13 Марта . Последний Божий день. Прощеный{88}. Василий Теплый.
Вечером заморозило, и отпечатки следов по рыхлому снегу остались, а новые по замерзшему снегу стали невидимы. Я все-таки вышел проведать Чистик, потому что день разгорался единственный. Наст «скипелся» на наст, и так слежалось, смерзлось, что нога нигде не проваливается. Насыпи от канав обнажились рыжие. Вокруг деревьев всюду кольца на снегу. Верхушки холмов пестрые. Дорога малоезженая обнажилась, а постоянные порыжели. Мало снега было зимой. Березы побурели, на голубом снегу, под голубым небом рощи берез прекрасны. Ели и сосны млеют на солнце и вороны орут. Распушилась пушица на ольхе, и вербы стоят готовые к празднику. Болотные кочки показали свои рыжие мохнатые головы. Флейта наткнулась на белых куропаток, я, услыхав их хохот, притаился под сосной, одна белая, как снег, спустилась на снег полянки и осталась на ней после выстрела. Зайчиха лохматая линяющая кралась от собаки в кустах.

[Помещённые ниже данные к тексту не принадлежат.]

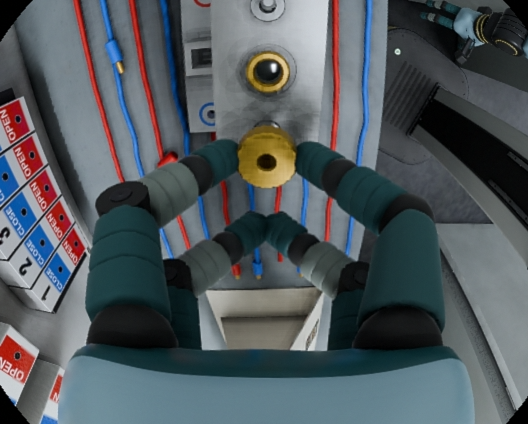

Ослепительно ярко и очень больно глазам.
Мне вчера сказал мужик:
— Не узнал бы тебя, брат.
— А что?
— Заовинел ты как-то… — вернее, замужичел, облохматился, зарос (или он хотел сказать, что как дымится овин, так дымятся мои волосы, начинающие седеть: заовинел).
Не все ли равно? разве во мне дело, каким я кажусь, зато изнутри так хорошо в такой день. Ведь уже целых три часа свету прибавилось, и день стал такой широкий, будто в море выплыл из берегов узкой реки.
Еловский старик рассказывал:
— Чем все это кончится? вот и Ленин, сказывают, ходил спрашивать ворожею: «Чем, — говорит, — это кончится?» — «Молот — Серп, — сказала ворожея, — читай наоборот». Ленин прочитал, и вышло, что кончится царизмом.
— Престолом, — прочитали мы.
— Ну, престолом, все равно.
— Так, стало быть, царя хотят.
— Ну, царя не царя, а президента.
— А как же престолом-то?
— Что же, а разве у президента не будет престола?